Territorial disputes may involve "color fights" in which two males positioning themselves at right angles to each other. They then darken their color and repeatedly switch their bars from dark to light. The loser becomes pale and retreats. If the color fight ends in a draw, the two males may attack each other.

===Reproduction===
In Micronesia, spawning usually occurs territorially at dusk. During courtship, both sexes darken except for a white keyhole-shaped patch at the center of the body.

==In the aquarium==
Cephalopholis argus is a hardy aquarium fish for those who have a large marine aquarium. Its large size combined with its aggressive nature means it is best housed either alone or with other large aggressive fish such as lionfish, and moray eels. As a predator it will eat any smaller aquarium inhabitants such as damselfish.

==Introduced status in Hawaii==
Known in Hawaii as roi, the state introduced the species in the 1950s to enhance local fisheries. Hawaii's Division of Aquatic Resources (DAR) finds that roi have become the reefs' dominant predator. The Roi population there has increased 15 fold since the 1980s. From 1999 to 2005 there was a 23% increase in their population. Their biomass is now greater than that of all other reef fish predators combined.

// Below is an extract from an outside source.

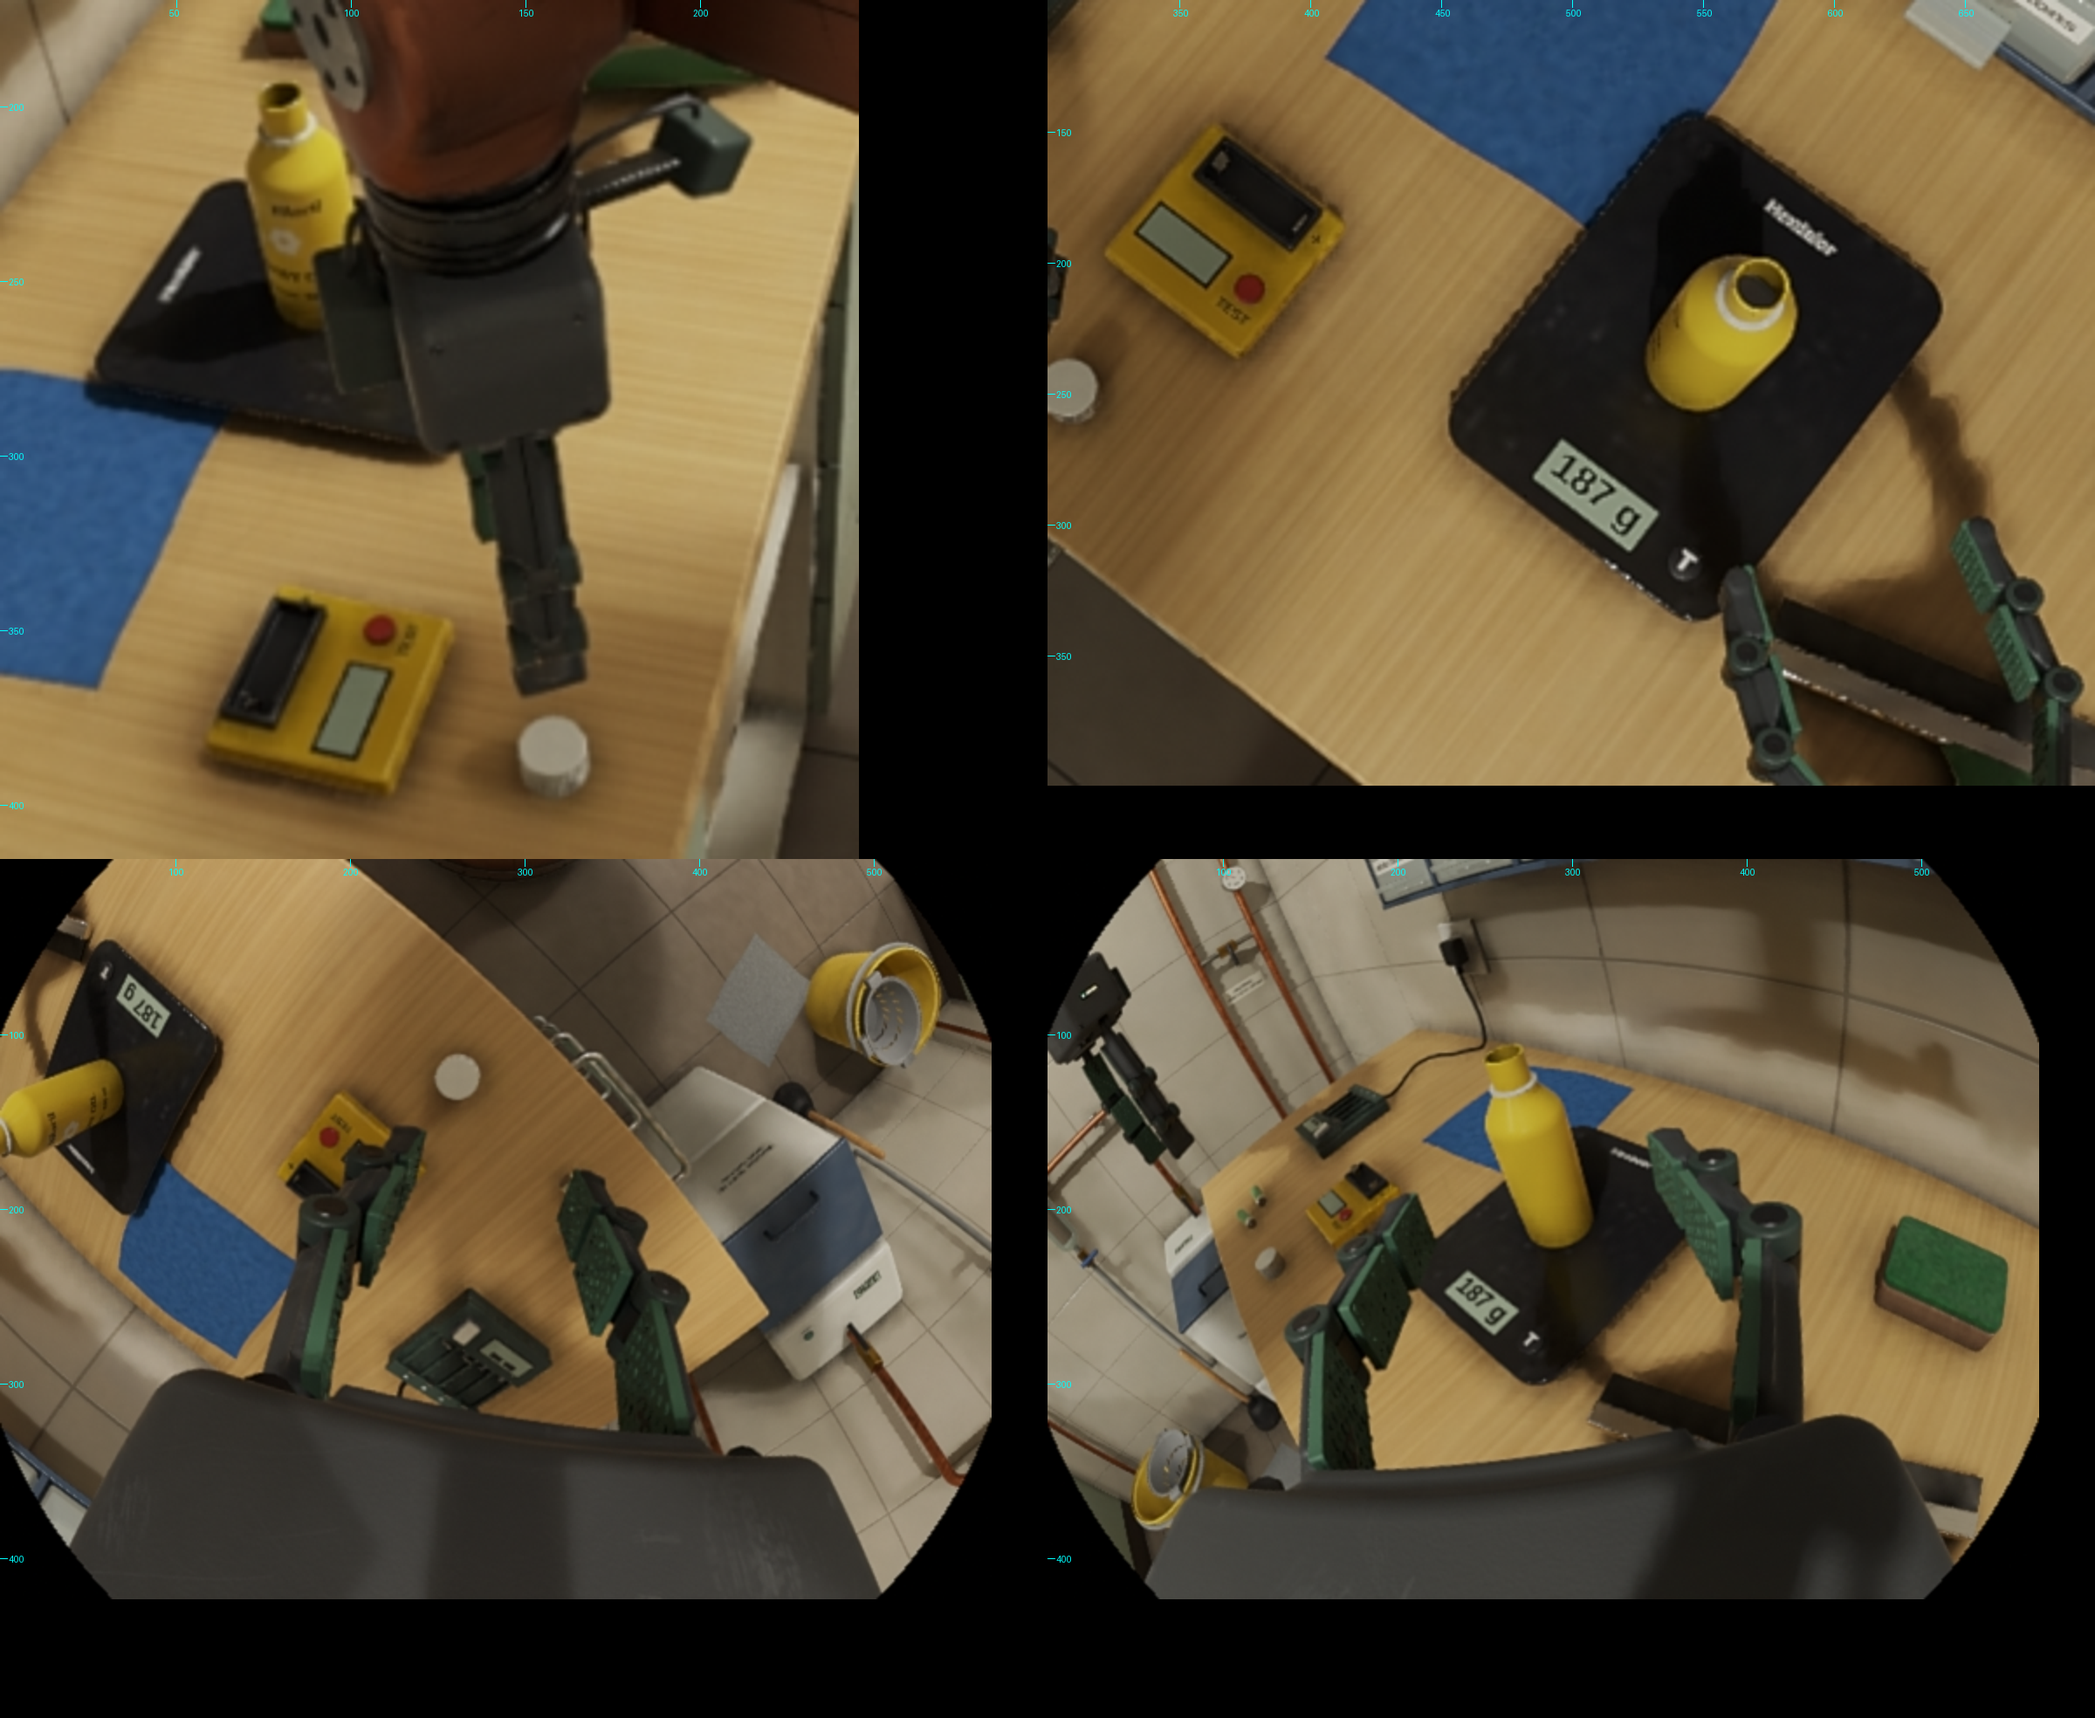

These predators threaten native reef fish such as parrotfish and goatfish. A University of Hawaii study estimated that in a three-square-mile area off the Kona Coast of Hawaii Island, Roi eat 90 t of reef fish annually— equivalent to 8.2 million fish.

===Ciguatera===
Prized as delicious eating in other Pacific regions, in Hawaii's waters roi may contain the ciguatera toxin, which builds up in humans and causes serious illness. A study published in 2007 found that 18% of Roi sampled from Oahu and Hawaii islands had toxins above levels safe for consumption. Due to high variability of toxin levels between individuals in the same area, toxicity cannot be predicted based on location. There is a weak correlation between the length of Roi and their toxicity, however, due to high variability, this is not a reliable predictor of toxicity. There is currently no commercially available testing kit. Because of the toxicity issues, Roi does not have a functional fishery, with just an average of $1000 per year in sales.

===Diet===
Analysis of stomach contents of Hawaiian roi found that diets consist of 97.7% fish and 2.3% crustaceans. Of the fish eaten, there were 27.1% Scaridae (Parrotfish), 18.7% Acanthuridae (Surgeonfish), 17.6% Squirrelfish, 13.7% Monacanthidae (Filefish), 9.3% Priacanthidae (Bigeyes), 4.3% Chaetodontidae (Butterflyfish), 2.8% Aulostomidae (Trumpetfishes), and 6.9% other consisting of 9 families. Roi are estimated to eat 0.8% of their body weight each day.

===Impact===
Roi feed primarily on juvenile fish that have recruited the reef. The family of fish that make up the majority of their diet Scaridae or Parrotfish, are crucial to the coral reef ecosystem by removing algal growth on coral colonies through feeding. Parrotfish also play a large role in the production of sand. Hawaii has the highest rate of endemism of its nearshore marine fish species at 24.3%. The lack of natural predators to control Roi populations along with their high efficiency is a major threat to the unique fish fauna found in Hawaii. Ichthyologist Dr. Jack Randall describes the impact of Roi in Hawaii as greater than the impact of fishing and aquarium collection combined. Estimates of consumption on the Kona coast suggest that Roi consume 11% of the total reef fish biomass and 72% of the total number of fish.

===Roundups===
On Maui, spearfishers participate in "Roi Roundup" tournaments that target these problematic fish, attempting to reduce their numbers and impact. This practice has spread to other islands, where there are similar tournaments that target roi and other invasive fish species. These events not only reduce the roi population, but also work to boost public awareness about this issue.

==Conservation==
The species is classified as Least Concern by the IUCN. and is widespread and common throughout its range. It is exploited in commercial and recreational fisheries and for the aquarium trade.